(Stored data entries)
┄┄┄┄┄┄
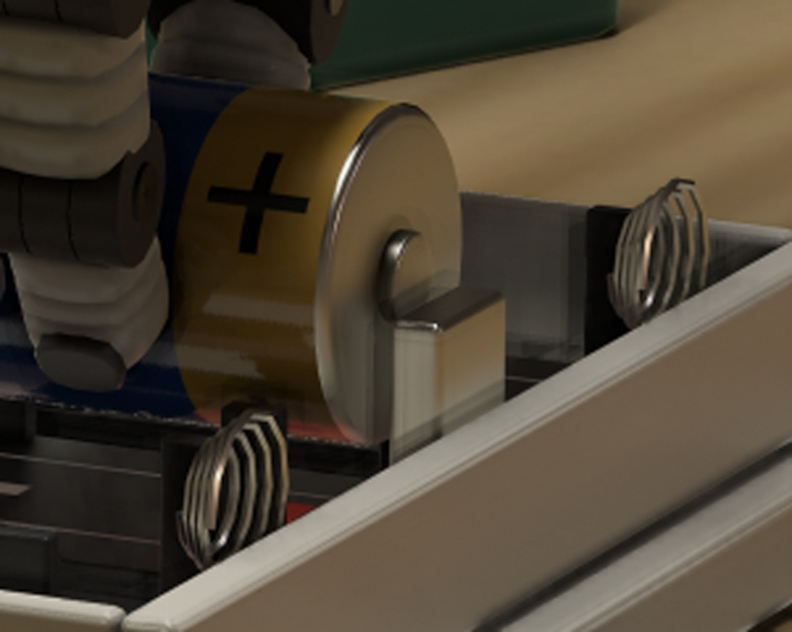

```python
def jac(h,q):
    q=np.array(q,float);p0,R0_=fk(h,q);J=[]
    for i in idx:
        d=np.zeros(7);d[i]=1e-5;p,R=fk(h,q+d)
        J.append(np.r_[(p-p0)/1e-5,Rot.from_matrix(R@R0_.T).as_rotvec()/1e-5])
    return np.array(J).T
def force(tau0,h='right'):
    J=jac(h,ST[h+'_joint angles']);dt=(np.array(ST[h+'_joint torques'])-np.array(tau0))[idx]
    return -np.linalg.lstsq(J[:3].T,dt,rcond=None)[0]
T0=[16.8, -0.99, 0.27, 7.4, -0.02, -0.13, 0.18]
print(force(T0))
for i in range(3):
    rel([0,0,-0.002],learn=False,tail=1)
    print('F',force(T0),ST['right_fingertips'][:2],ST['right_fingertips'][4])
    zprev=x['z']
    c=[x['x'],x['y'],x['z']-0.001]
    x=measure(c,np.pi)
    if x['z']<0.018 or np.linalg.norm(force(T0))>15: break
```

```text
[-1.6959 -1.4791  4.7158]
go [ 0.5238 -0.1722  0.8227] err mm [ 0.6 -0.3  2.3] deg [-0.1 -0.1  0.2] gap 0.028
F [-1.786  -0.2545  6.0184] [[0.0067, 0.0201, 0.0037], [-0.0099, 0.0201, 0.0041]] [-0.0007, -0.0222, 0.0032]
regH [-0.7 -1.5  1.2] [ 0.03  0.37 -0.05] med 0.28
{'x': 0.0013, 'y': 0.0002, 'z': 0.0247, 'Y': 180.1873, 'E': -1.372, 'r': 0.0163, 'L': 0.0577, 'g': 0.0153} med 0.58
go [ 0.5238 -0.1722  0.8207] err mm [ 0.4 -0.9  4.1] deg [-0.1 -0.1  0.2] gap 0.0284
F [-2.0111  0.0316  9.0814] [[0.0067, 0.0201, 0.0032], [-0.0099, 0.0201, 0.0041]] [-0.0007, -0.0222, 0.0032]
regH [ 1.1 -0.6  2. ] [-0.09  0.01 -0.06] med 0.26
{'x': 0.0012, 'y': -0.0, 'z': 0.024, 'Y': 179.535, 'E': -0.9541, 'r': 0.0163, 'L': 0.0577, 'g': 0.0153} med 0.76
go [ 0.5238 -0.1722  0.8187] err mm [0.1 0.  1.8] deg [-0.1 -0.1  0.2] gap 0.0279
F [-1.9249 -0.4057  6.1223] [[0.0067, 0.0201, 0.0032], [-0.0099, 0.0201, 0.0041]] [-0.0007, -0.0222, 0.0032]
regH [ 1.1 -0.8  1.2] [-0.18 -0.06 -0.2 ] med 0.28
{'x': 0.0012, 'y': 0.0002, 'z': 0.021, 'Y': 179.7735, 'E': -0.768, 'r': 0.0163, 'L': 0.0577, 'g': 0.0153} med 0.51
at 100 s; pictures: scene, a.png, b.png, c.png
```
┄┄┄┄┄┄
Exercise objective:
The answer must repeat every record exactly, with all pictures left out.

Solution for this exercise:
```python
def jac(h,q):
    q=np.array(q,float);p0,R0_=fk(h,q);J=[]
    for i in idx:
        d=np.zeros(7);d[i]=1e-5;p,R=fk(h,q+d)
        J.append(np.r_[(p-p0)/1e-5,Rot.from_matrix(R@R0_.T).as_rotvec()/1e-5])
    return np.array(J).T
def force(tau0,h='right'):
    J=jac(h,ST[h+'_joint angles']);dt=(np.array(ST[h+'_joint torques'])-np.array(tau0))[idx]
    return -np.linalg.lstsq(J[:3].T,dt,rcond=None)[0]
T0=[16.8, -0.99, 0.27, 7.4, -0.02, -0.13, 0.18]
print(force(T0))
for i in range(3):
    rel([0,0,-0.002],learn=False,tail=1)
    print('F',force(T0),ST['right_fingertips'][:2],ST['right_fingertips'][4])
    zprev=x['z']
    c=[x['x'],x['y'],x['z']-0.001]
    x=measure(c,np.pi)
    if x['z']<0.018 or np.linalg.norm(force(T0))>15: break
```

```text
[-1.6959 -1.4791  4.7158]
go [ 0.5238 -0.1722  0.8227] err mm [ 0.6 -0.3  2.3] deg [-0.1 -0.1  0.2] gap 0.028
F [-1.786  -0.2545  6.0184] [[0.0067, 0.0201, 0.0037], [-0.0099, 0.0201, 0.0041]] [-0.0007, -0.0222, 0.0032]
regH [-0.7 -1.5  1.2] [ 0.03  0.37 -0.05] med 0.28
{'x': 0.0013, 'y': 0.0002, 'z': 0.0247, 'Y': 180.1873, 'E': -1.372, 'r': 0.0163, 'L': 0.0577, 'g': 0.0153} med 0.58
go [ 0.5238 -0.1722  0.8207] err mm [ 0.4 -0.9  4.1] deg [-0.1 -0.1  0.2] gap 0.0284
F [-2.0111  0.0316  9.0814] [[0.0067, 0.0201, 0.0032], [-0.0099, 0.0201, 0.0041]] [-0.0007, -0.0222, 0.0032]
regH [ 1.1 -0.6  2. ] [-0.09  0.01 -0.06] med 0.26
{'x': 0.0012, 'y': -0.0, 'z': 0.024, 'Y': 179.535, 'E': -0.9541, 'r': 0.0163, 'L': 0.0577, 'g': 0.0153} med 0.76
go [ 0.5238 -0.1722  0.8187] err mm [0.1 0.  1.8] deg [-0.1 -0.1  0.2] gap 0.0279
F [-1.9249 -0.4057  6.1223] [[0.0067, 0.0201, 0.0032], [-0.0099, 0.0201, 0.0041]] [-0.0007, -0.0222, 0.0032]
regH [ 1.1 -0.8  1.2] [-0.18 -0.06 -0.2 ] med 0.28
{'x': 0.0012, 'y': 0.0002, 'z': 0.021, 'Y': 179.7735, 'E': -0.768, 'r': 0.0163, 'L': 0.0577, 'g': 0.0153} med 0.51
at 100 s; pictures: scene, a.png, b.png, c.png
```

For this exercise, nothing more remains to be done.